Friday, December 18, 2020

Forgotten Books: The Road's End - Albert Conroy (Marvin H. Albert)


During the Fifties and early Sixties, Marvin H. Albert was a prolific and dependable author for Gold Medal, turning out Westerns, hardboiled novels, and even movie novelizations of movies you wouldn't have thought would have novelizations, let alone from Gold Medal (THAT JANE FROM MAINE, starring Doris Day, Jack Lemmon, and Ernie Kovacs, for example). He wrote under his own name and the pseudonyms Albert Conroy (sometimes Al Conroy) and Nick Quarry.

THE ROAD'S END (1952) is a hardboiled yarn under the Albert Conroy name, and it's a good one. Albert uses the old amnesia plot in this one but throws a clever twist on it. The narrator/protagonist doesn't know who he is when the book opens, but he finds out pretty quickly. He's Dan Ginger, a bar owner in a small Gulf Coast town, married to the daughter of the local rich man but carrying on affairs with numerous other women, including one who turns up murdered on the same night Dan was clobbered on the head and dropped off a bridge, seemingly to his death. He survives, but he's the leading suspect in his girlfriend's murder, and before you know it, somebody else has been killed, and Dan's caught between the wife he decides he loves after all, the beautiful country girl whose father fished him out of the river, his partner in the bar who maybe hates him, a doggedly determined sheriff, and some mobsters who want to move in with their gambling operation.

Those of us who are Gold Medal fans have seen all these elements before, but Albert weaves them together expertly with some fine writing and characters. THE ROAD'S END almost belongs in the upper level of Gold Medals. I liked it a lot, except for the ending, which made me go "Wait. What?" I almost wanted to see if some pages were missing from my copy, a later printing from 1958. (That's it in the scan.) I decided that, no, that's the way Albert intended to do it, but I don't agree with him.

That said, THE ROAD'S END is still well worth reading. Albert does a great job with the small town setting and the book has some really nice lines in it, as well as some excellent action scenes. I really need to read more by him.

UPDATE: I've discovered that this is actually Albert's first novel.

9 comments:

August West said...

This was one of the first GM paperbacks that I read. (Many moons ago) It hooked me in to all of Marvin Albert's novels which resulted in me to go on a crusade to collect all of his paperbacks & HCs.

His Westerns are exceptional along with his four adventure novels written in the 70s under the name of Ian MacAlister.

James: Great review, as always...

Richard Moore said...

I have not read this one but Marvin Albert hs given me many hour of entertainment, especially liked the Peter Sawyer series and the adventure novels as by Ian MacAlister.

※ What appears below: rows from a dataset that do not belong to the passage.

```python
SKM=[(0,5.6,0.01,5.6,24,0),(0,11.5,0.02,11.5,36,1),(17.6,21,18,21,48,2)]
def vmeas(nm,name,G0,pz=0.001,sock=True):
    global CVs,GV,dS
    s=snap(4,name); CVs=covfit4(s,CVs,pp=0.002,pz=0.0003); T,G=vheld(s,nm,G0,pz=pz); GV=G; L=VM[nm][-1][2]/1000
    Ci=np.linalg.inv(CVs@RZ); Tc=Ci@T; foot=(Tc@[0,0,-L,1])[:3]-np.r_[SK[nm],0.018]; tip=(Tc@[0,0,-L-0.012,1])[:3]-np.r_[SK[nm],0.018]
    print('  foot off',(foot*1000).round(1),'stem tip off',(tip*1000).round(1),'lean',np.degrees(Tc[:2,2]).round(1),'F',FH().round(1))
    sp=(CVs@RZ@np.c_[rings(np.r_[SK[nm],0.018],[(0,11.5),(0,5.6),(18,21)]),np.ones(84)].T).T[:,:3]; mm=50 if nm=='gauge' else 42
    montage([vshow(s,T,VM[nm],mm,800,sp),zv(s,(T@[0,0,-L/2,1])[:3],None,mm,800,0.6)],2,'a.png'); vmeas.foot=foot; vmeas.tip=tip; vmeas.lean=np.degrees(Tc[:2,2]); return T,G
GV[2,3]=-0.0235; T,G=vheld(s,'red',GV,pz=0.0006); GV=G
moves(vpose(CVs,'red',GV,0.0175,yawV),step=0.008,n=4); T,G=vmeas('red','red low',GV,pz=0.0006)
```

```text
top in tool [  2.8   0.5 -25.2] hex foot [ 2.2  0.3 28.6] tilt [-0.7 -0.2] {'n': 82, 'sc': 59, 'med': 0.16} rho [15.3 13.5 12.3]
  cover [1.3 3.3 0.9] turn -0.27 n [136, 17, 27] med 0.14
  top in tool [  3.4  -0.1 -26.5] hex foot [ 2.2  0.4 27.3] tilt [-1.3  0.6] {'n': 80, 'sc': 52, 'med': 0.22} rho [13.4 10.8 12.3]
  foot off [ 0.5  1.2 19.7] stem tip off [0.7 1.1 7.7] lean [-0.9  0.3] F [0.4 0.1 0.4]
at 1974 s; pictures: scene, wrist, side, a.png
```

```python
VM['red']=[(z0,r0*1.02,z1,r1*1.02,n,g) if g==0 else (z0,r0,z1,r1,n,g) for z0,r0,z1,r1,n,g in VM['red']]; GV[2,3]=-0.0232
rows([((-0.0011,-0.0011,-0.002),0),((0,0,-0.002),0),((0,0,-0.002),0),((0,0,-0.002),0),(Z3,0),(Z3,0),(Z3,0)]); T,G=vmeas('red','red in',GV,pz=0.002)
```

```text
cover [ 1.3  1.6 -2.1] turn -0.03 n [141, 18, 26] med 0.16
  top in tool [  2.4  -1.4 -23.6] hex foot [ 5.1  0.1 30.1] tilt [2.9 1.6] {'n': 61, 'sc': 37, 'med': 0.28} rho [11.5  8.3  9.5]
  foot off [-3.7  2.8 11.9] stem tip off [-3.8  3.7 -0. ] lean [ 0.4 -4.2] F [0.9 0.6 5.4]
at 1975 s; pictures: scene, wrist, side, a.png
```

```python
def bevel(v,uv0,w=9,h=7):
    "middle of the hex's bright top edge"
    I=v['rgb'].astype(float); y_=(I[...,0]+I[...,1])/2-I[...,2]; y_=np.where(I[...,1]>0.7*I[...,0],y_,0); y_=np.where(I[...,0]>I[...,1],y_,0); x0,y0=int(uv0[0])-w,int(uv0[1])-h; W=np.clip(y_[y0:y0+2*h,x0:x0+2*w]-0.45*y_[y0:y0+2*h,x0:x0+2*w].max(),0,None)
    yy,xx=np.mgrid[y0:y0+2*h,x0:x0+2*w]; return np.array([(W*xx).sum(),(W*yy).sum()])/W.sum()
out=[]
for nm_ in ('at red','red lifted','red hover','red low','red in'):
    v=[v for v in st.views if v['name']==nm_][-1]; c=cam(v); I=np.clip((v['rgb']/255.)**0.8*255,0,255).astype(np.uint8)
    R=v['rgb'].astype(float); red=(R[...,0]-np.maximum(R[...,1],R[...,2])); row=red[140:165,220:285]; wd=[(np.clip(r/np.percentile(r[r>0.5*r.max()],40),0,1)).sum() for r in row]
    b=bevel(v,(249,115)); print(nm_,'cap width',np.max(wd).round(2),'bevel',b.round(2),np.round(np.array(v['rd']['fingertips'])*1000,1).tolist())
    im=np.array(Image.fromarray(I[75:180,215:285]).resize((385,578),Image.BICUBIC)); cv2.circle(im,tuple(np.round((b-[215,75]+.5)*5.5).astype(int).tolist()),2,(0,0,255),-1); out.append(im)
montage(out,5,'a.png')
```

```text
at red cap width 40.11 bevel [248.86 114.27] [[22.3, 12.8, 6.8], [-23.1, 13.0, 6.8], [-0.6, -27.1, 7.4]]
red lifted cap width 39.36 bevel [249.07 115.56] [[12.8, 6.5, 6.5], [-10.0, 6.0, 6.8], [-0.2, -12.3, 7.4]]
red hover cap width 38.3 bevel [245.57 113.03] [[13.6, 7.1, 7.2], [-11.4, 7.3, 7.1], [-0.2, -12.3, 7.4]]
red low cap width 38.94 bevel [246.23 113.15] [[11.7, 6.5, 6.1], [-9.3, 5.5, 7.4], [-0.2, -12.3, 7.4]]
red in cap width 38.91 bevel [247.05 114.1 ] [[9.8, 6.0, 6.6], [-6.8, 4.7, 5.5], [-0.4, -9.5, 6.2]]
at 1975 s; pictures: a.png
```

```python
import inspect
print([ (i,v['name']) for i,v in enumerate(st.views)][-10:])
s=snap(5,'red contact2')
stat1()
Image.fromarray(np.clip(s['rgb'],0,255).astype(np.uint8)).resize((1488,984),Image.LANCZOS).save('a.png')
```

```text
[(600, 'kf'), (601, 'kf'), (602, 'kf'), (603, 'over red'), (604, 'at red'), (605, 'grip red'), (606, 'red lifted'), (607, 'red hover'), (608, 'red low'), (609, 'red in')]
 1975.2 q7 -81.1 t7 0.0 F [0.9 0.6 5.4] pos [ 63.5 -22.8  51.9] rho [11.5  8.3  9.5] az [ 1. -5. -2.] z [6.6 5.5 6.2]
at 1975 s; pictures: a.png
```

Time I reread the Sawyer books.

Richard Moore said...

I also tip my hat to his westerns and the Tony Rome series.

Glen Davis said...

Even Albert's last book, Scarlet Women was good.

Unknown said...

Try his westerns: The Law and Jake Wade (1956), filmed under the same title (1958)
Apache Rising (1957), filmed as Duel at Diablo (1966) and the spy story "The Gargoyle Conspiracy".
Tiziano Agnellli

James Reasoner said...

I have one of his Westerns, THE BOUNTY KILLER, sitting on top of the stack of paperbacks next to my computer. I need to check my shelves and see what else I have by him.

Unknown said...

The Bounty Killer (1958), filmed as (Italian-Spanish movie) El Precio de un Hombre (1966), aka The Ugly Ones in the US.

The Clayburn Series by Al Conroy is very good stuff!
Clayburn (1961)
Last Train to Bannock (1963)
Three Rode North (1964)
The Man in Black (1965), filmed as Rough Night in Jericho (1967; Albert also wrote the screenplay)
Bets,
Tiziano Agnelli

Anonymous said...

Marvin Hubert Albert. Annotated Bibliography
http://rraymond.narod.ru/albert-quarry-bib.htm

James Reasoner said...

That's a really informative site. Thanks for the link. I didn't realize that THE ROAD'S END was Albert's first novel or I would have mentioned that in the post. I should update it.